Los perritos van al cielo, no me cabe ninguna duda y no es porque vi un película de niño que lo afirmaba.
Desde que tenía un año de vida, hasta los 17 años me acompaño mi mascota, Canela. Una perrita fotogénica, con pelo rubio y una colita pequeña que se movía tan rápido como podía cuando se emocionaba. Tenía la costumbre de pasear por el barrio sola, todo el mundo la conocía y la quería. Recuerdo que apesar de su tamaño mediano y su apariencia tierna, era una excelente guardiana.
A los 16 años se encontraba bastante sorda y un poco ciega, y luego ya no se paraba y no comía ni bebía. Tuvimos que dormirla para que no sufriera más. En el momento de la inyección estuve con ella y pude sentir sus latido reducirse, incluso vi en sus ojos como se desvanecía su brillo.

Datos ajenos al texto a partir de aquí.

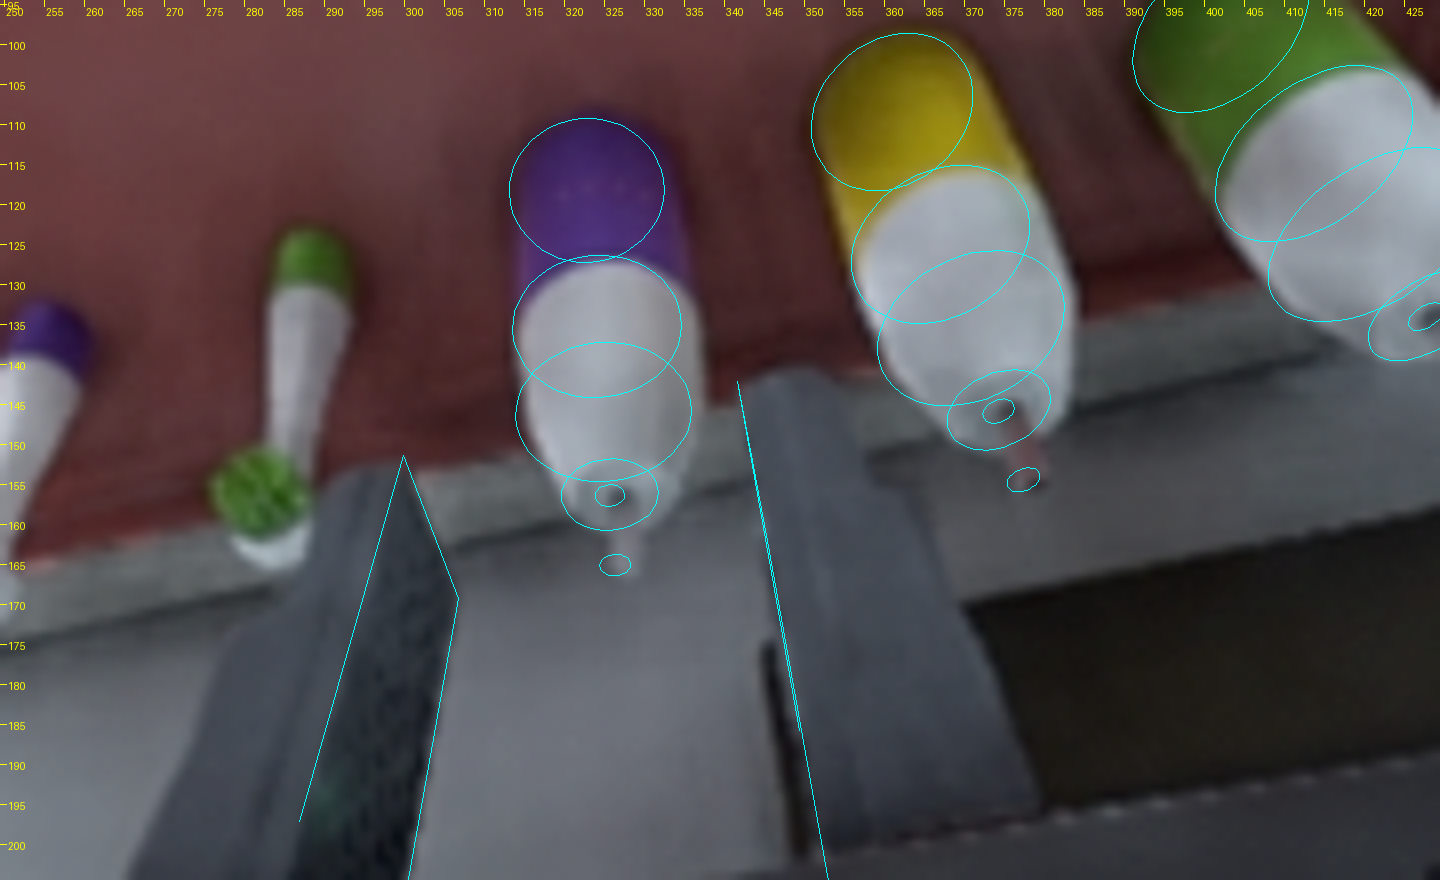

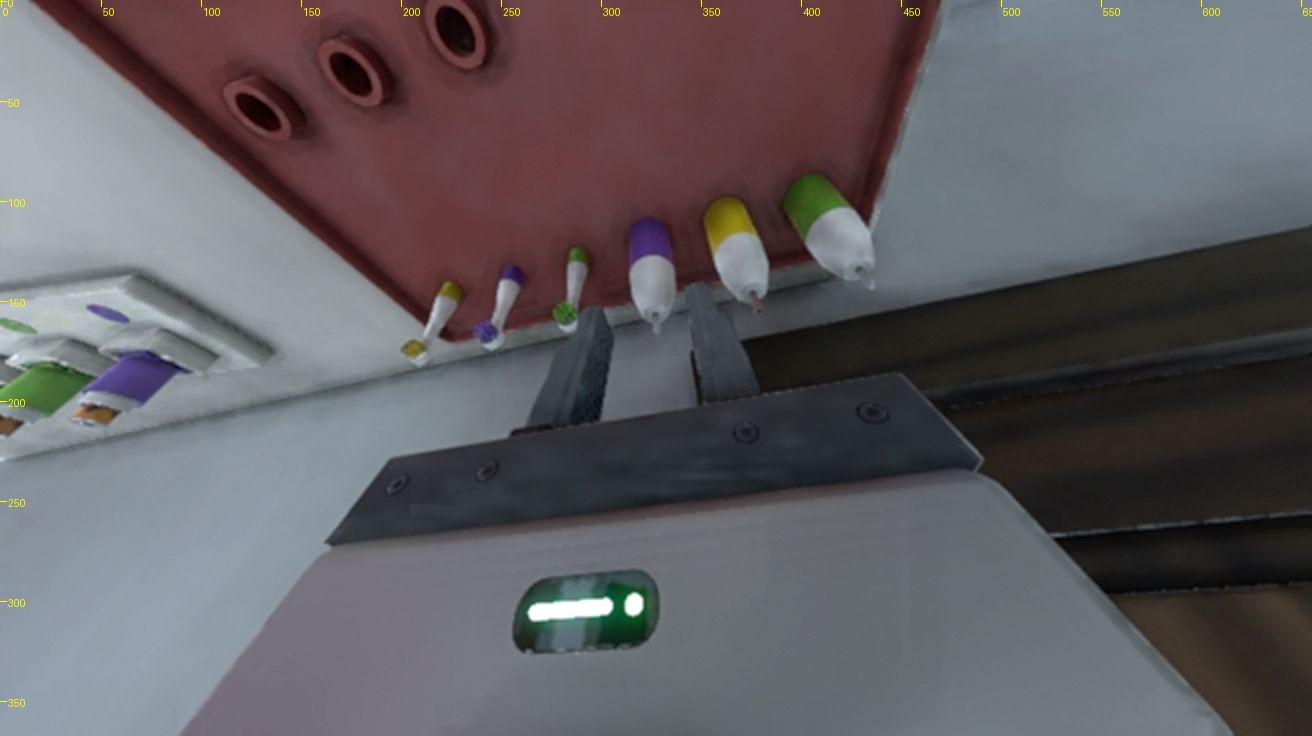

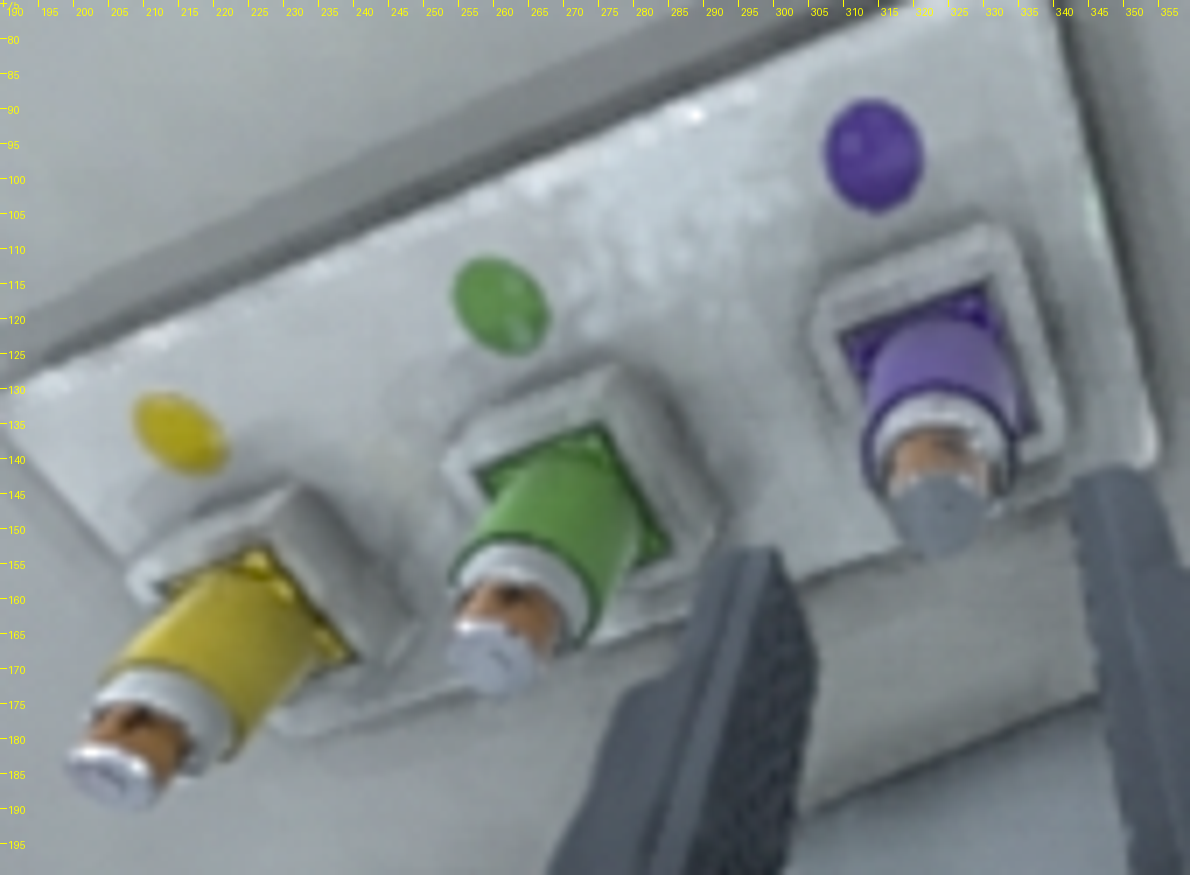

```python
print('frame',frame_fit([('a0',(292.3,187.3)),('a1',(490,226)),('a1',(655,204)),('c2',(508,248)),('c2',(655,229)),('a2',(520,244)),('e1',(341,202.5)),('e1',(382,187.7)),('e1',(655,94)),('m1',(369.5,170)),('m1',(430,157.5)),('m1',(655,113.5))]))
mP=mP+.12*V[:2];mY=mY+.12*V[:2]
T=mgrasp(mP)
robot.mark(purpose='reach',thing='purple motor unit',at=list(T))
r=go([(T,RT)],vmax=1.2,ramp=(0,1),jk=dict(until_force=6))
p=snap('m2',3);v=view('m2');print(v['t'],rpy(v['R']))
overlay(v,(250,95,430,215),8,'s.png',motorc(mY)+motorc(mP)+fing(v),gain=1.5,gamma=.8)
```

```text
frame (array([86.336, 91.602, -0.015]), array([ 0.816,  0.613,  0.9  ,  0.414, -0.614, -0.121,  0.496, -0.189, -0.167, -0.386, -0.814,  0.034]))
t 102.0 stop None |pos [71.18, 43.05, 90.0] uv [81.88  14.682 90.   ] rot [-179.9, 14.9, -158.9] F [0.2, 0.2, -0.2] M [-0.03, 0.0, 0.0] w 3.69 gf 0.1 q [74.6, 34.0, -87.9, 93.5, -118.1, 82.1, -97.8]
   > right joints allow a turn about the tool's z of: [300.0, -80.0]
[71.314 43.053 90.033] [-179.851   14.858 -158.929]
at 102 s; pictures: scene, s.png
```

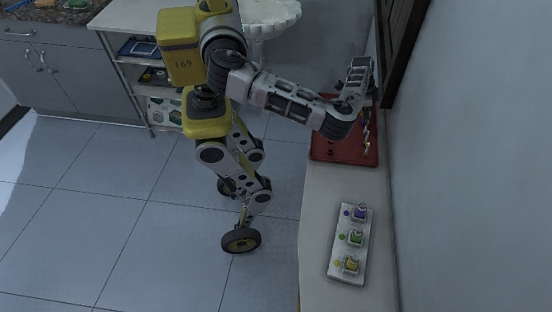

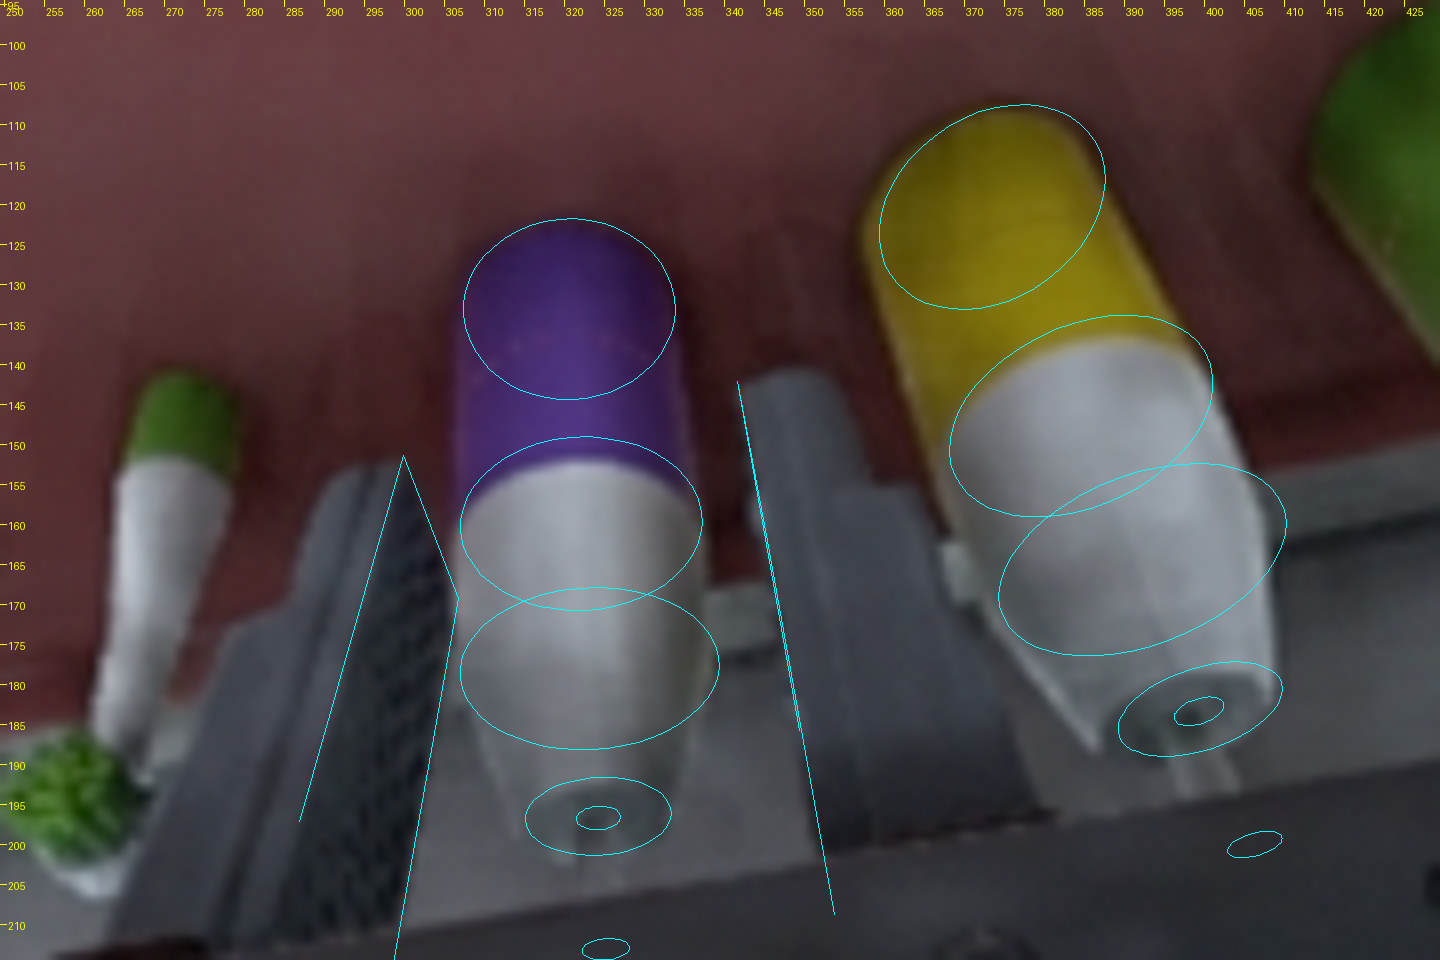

Canela dejó una hija adoptada, su nombre Kira, de mayor tamaño pero de lo más tranquila, siempre fue tímida incluso con nosotros. Tenía una lengua muy larga cuando se cansaba después de un gran paseo. A los 12 años aproximadamente le dieron convulsiones muy fuertes y de forma seguida, la veterinaria nos dijo que había quedado con daño en el cerebro y que estaba sufriendo mucho, fue tan repentino que me afectó tanto que tuve unos meses con depresión. Se que los perritos van al cielo, porque si no es así me voy a enojar mucho cuando llegue.